SITUATION DU MÉNAGE / FINANCEMENT HABITAT

A - CLIENT MARIÉS

« Le régime matrimonial est l’ensemble des règles qui régissent les rapports pécuniaires entre les époux vis-à-vis des tiers ».

1 – RÉGIMES COMMUNAUTAIRES

  • Le régime matrimonial légal

    C’est le régime de la communauté de biens : régime qui s’applique automatiquement, du seul fait du mariage sous le terme « communauté réduite aux acquêts » depuis le 01/02/1966.

    • Financement de l’acquisition ou de la construction pour une résidence principale ou locative sous forme de co-emprunteurs.
  • La communauté universelle

    Tout revient au conjoint survivant

    • Financement de l’acquisition ou de la construction pour une résidence principale ou locative sous forme de co-emprunteurs.

2 – RÉGIMES SÉPARATISTES

  • La séparation de biens

    Chaque époux est seul propriétaire de ses biens et de ses revenus.
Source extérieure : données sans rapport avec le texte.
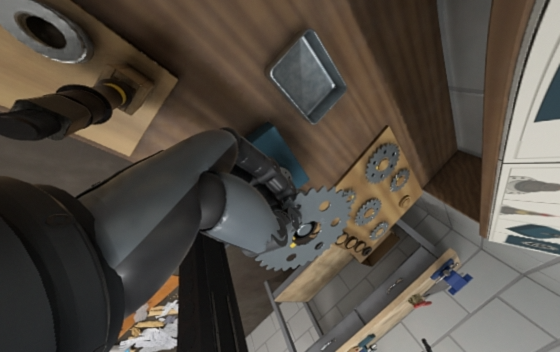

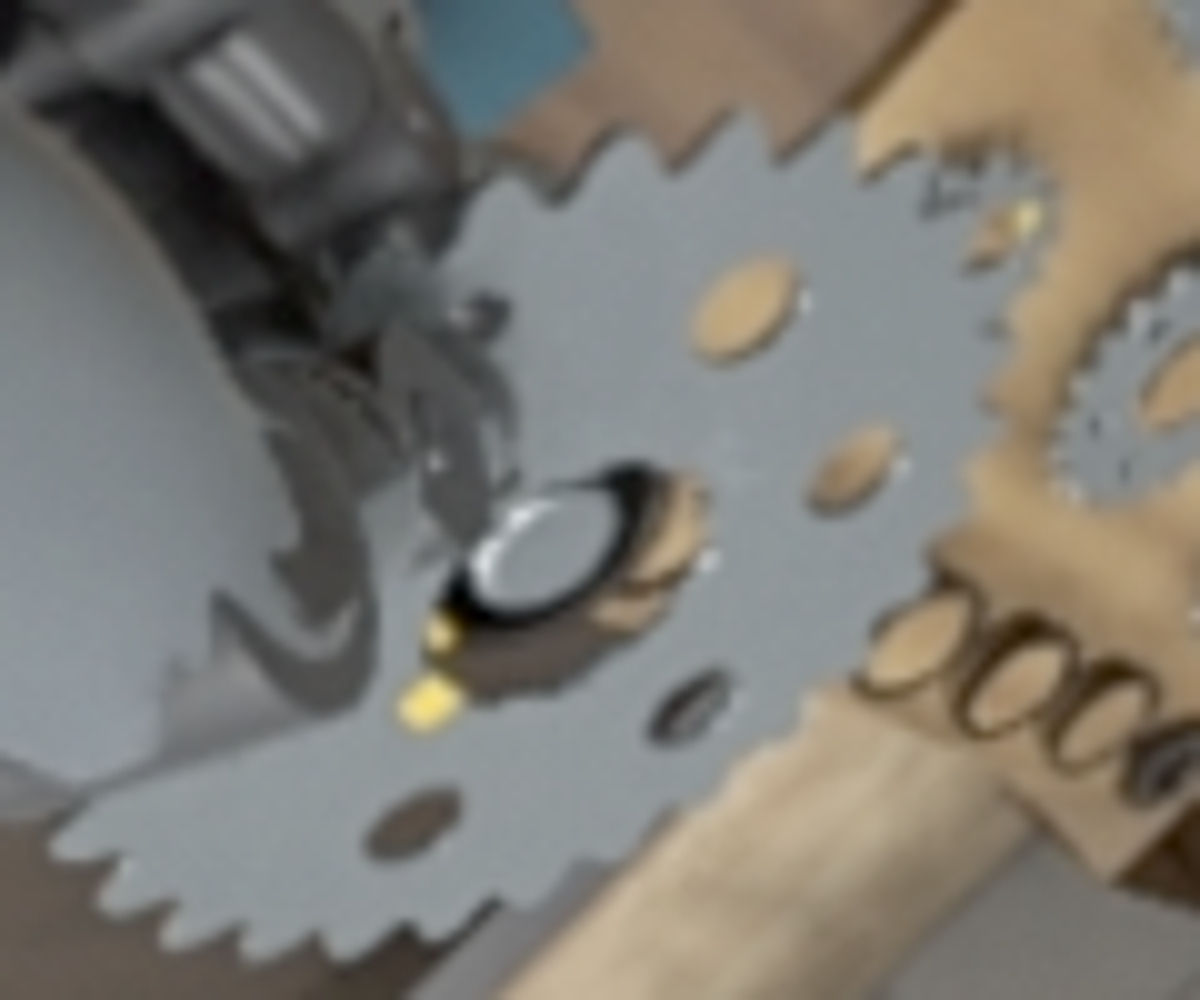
Chacun conserve l’administration, la jouissance et la libre disposition de son patrimoine et assume seul ses dettes.

    • Compte chèque et prêt au nom de l’emprunteur selon quotités respectives (fraction de l’emprunt) si acquisition en indivision
      • se conformer à l’acte notarié d’acquisition
      • 1 Compte chèque et 1 prêt à chaque emprunteur.
    • Réalisation du ou des prêts et prélèvement des échéances sur le compte ouvert au nom de chaque emprunteur.
  • La participation aux acquêts

    Les époux sont totalement indépendants, comme s’ils étaient mariés sous le régime de la séparation de biens. En revanche, à la dissolution du régime, chacun a le droit de bénéficier de l’enrichissement réalisé par son conjoint au cours du mariage.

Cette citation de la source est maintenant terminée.